However, when I look closely to the code, I realized something wasn’t right. I can’t find the original post, so this is what I remember. The function is short so I believe I won’t mess anything up.
function isEven(n: number) {
return (n ^ 1) === (n + 1);
}
In Javascripts, a number can be an integer, decimal, or NaN, or Inf or
event BigInt. But let’s assume we only use this for integer.
This piece of code is wrong. If we plug a very “small” negative number in, for
example, -9007199249885170 which is greater than Number.MIN_SAFE_INTEGER = -(2^53-1) is a safe integer. We get
const n = -2
isEven(n)
//true
const a = -9007199249885170
isEven(a)
// false
a^1
// 4855823 - WHAT????
We thought we only flipped the last bit (or index 0 bit) of a but somehow everything is messed
up. This is so interesting but I think it deserves an other post when I dive
deep into Javascripts 54 bits two’s complement integer. But for now, let’s stick with
the original problem.
So, normally, we would do n & 1 === 0 to check even number instead.
We can write a simple test to prove our assumption
function realEven(n: number) {
return (n % 2) === 0;
}
function checkEvenFunction(isEvenFn: (n: number) => boolean) {
for (let i = Number.MIN_SAFE_INTEGER; i <= Number.MAX_SAFE_INTEGER; i ++) {
assert.equal(isEvenFn(i), realEven(i), i);
}
}
function isEvenXor(n: number) {
return (n ^ 1) === (n + 1);
}
function isEvenAnd(n: number) {
return (n & 1) === 0;
}
And then call
checkEvenFunction(isEvenXor);
And
checkEvenFunction(isEvenAnd);
😪 I hope you didn’t try this.
Anyway, we have learned how not to check an integer is even in Javascripts. And we’ve done.
Scrolling through comments of the LinkedIn post, there’s a guy who claimed to
be a compiler designer. And he said using % or & don’t matter, because
compilers are smart enough to optimize it. 🤔 an other “wait a minute” moment.
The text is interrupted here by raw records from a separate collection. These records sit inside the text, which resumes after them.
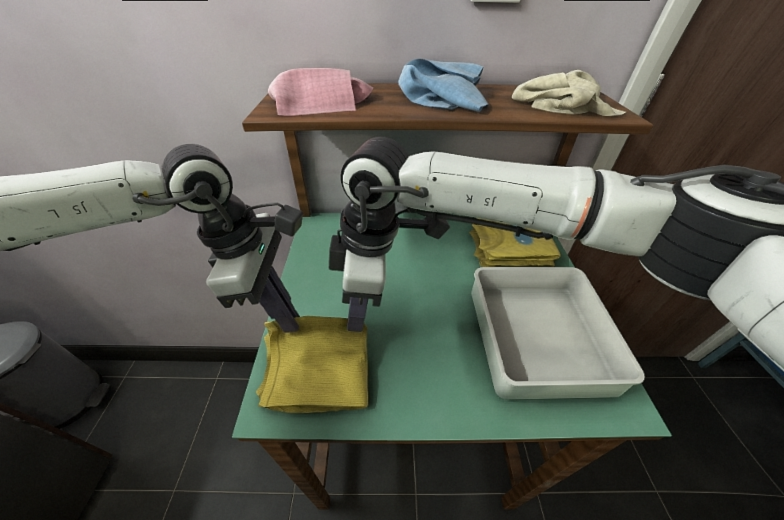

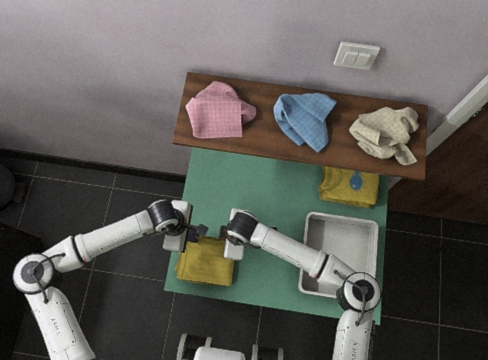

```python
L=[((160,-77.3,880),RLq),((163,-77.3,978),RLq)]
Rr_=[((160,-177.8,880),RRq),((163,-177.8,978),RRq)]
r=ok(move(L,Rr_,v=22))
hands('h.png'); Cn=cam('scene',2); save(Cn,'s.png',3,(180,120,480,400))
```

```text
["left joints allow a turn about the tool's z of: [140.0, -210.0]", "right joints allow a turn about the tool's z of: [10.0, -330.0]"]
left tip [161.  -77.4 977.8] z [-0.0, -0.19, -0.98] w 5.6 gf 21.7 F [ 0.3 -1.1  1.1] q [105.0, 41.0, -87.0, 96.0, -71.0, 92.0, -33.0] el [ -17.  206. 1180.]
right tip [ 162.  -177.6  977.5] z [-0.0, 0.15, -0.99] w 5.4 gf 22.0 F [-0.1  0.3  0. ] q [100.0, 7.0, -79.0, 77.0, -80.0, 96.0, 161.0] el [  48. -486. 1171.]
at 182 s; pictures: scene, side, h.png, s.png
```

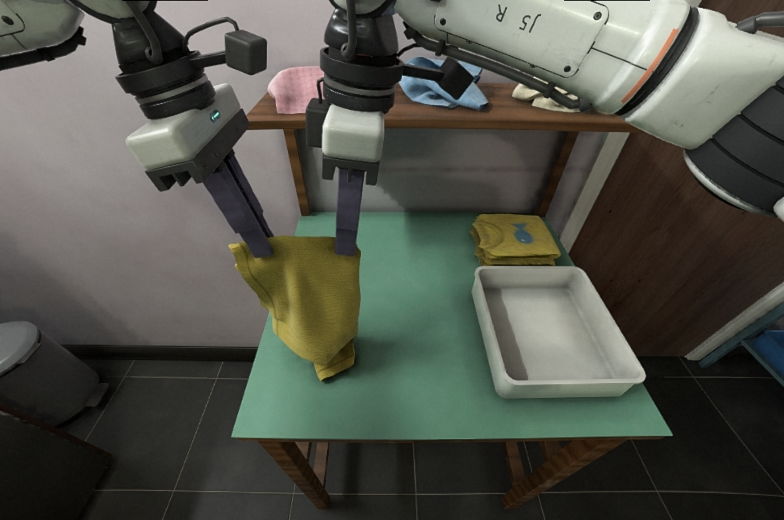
So he’s saying that I have been writing & the whole time without improving
any nanosecond of my Leetcode solutions? IT CAN’T BE!!! But he’s a compiler
designer, he ain’t be wrong… Ok, I have to do fact check myself. Can’t let
this slip through.
#include <stdio.h>
int main() {
int a;
scanf("%d", &a);
if (a % 2) {
printf("a is odd\n");
}
return 0;
}
This is straight forward check, we need to read a from stdin otherwise compiler
would evaluate a % 2 at compile time and eliminate redundant code.
gcc main.c -o main
objdump --disassemble-symbol=main
Let’s checkout the actual assembly code. You can view full assembly code here Online Compiler
// gcc -g -o output.s -masm=intel -fno-verbose-asm -S -fdiagnostics-color=always example.cpp
// ....
mov eax, DWORD PTR [rbp-4]
and eax, 1
test eax, eax
je .L2
mov edi, OFFSET FLAT:.LC1
call puts
.L2:
mov eax, 0
leave
ret
Without any optimization flag, gcc changes a % 2 to a & 1 .
// clang -O0 ...
// ...
mov eax, dword ptr [rbp - 8]
mov ecx, 2
cdq
idiv ecx
cmp edx, 0
je .LBB0_2
lea rdi, [rip + .L.str.1]
mov al, 0
call printf@PLT
No optimization flag -O0
For clang, it still use idiv and get modulo from edx registry. Therefore,
without optimization flag, clang keep our code as it is.
// clang -O3
// ...
test byte ptr [rsp + 4], 1
je .LBB0_2
lea rdi, [rip + .Lstr]
call puts@PLT
Aggressive optimization flag -O3
Trying optimization flag from -O1 to -O3 give the same result. We see clang
use test instruction to compare bits of a with number 1. It is equivalent
of a & 1. So we can conclude that clang also optimize modulo check if we ask
for optimization.
Note that this only work with if (n % 2) check, not assignment expression
like int x = n % 2. Because the result would be assigned to x and negative
numbers have negative modulo. Therefore, compiler can’t replace it with & 1 always
produce either 0 or 1.
And according to this article from
Leetcode,
they compile C/C++ with -O2 flag. So my n & 1 manual optimization is
wasted 🤣
Now I wonder how V8 optimize this kind of logic with integer number 🤔 . I don’t have
d8 built on my computer now, so this has to be delayed a bit.